Section 125 of the CYFSA requires that any suspicion of child neglect or abuse cases must quickly be reported to a children’s aid society. This may include any physical, emotional or sexual abuse, threats of harm or neglect.

The duty to report applies to all children under the age of 16 years old. Reports may be made for 16-17 year old children if there is concern for their safety as well.

What are signs of child abuse or neglect?

Child abuse may include:

  • Physical – cuts, burns, bruising, punching, slapping, shaking, beating or throwing children. The use of other objects such as sticks, belts etc. is also considered abuse.
  • Sexual – this may include several sexual acts out of fear, coercion or to please the abuser. Can include sexual intercourse, engaging in prostitution, exposing a child, or indecent phone calls/conversations etc.
  • Emotional – repeated behaviour that targets a child’s emotional well-being or self-esteem. Can include constant criticism, insults, belittling, teasing or isolating the child. Exposure to domestic violence can also emotionally harm a child.
  • Neglect – failure to provide basic living needs to children i.e. food, safety, education, sleep, medical treatment or clothes. Leaving children alone, unsupervised also amounts to child neglect.

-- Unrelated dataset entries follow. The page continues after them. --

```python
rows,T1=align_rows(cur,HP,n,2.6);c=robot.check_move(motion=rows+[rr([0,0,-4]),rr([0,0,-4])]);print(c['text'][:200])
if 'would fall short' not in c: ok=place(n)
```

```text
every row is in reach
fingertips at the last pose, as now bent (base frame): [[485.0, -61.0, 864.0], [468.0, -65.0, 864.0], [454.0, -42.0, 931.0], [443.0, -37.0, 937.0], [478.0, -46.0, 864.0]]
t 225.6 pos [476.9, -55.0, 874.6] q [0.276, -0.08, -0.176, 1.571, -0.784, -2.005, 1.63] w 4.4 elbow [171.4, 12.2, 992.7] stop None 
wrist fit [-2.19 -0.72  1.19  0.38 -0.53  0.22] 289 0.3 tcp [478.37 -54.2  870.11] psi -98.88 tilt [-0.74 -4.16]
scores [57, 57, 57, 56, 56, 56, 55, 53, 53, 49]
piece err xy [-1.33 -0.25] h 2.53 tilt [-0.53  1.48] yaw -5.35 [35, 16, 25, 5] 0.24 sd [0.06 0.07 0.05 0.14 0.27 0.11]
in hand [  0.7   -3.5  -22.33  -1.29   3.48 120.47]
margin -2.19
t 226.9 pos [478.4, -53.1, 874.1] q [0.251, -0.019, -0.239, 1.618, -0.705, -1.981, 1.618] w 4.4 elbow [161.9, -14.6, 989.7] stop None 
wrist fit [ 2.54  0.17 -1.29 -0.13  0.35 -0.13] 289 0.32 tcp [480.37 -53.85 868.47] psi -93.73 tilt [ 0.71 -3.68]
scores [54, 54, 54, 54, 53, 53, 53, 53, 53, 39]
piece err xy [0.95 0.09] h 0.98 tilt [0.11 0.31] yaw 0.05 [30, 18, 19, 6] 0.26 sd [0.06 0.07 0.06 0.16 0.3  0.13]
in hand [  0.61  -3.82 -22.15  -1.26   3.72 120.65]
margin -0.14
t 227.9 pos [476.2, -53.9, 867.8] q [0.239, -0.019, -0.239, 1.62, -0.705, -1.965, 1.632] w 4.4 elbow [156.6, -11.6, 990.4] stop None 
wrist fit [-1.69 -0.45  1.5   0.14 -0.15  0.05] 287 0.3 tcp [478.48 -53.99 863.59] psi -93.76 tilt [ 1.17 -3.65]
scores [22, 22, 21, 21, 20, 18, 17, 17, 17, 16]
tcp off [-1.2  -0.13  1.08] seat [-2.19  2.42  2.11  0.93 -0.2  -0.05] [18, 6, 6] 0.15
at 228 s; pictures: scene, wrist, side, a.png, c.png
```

What are reasonable grounds of child abuse or neglect?

To report abuse, individuals do not need to be certain that a child may be in danger, they only need to have reasonable grounds, based on an honest belief, that harm is being done or could be done to a child. A decision to report abuse can even be founded on partial or incomplete information, or mere suspicion.

Professional confidentiality

Generally, a report must be filed under the Act even when the information might otherwise be considered confidential or privileged. The duty to report takes priority over any other conflicting provincial laws on disclosing private information, including the Personal Health Information Protection Act.

Ongoing duty to report

A person is required to report each time he or she has grounds to believe that abuse is occurring, even if he or she has already reported a suspicion in the past.

Penalty for failure to report

Under section 125(9) of the CYFSA, individuals convicted of failure to report suspicions of child abuse or neglect may be fined up to $5,000.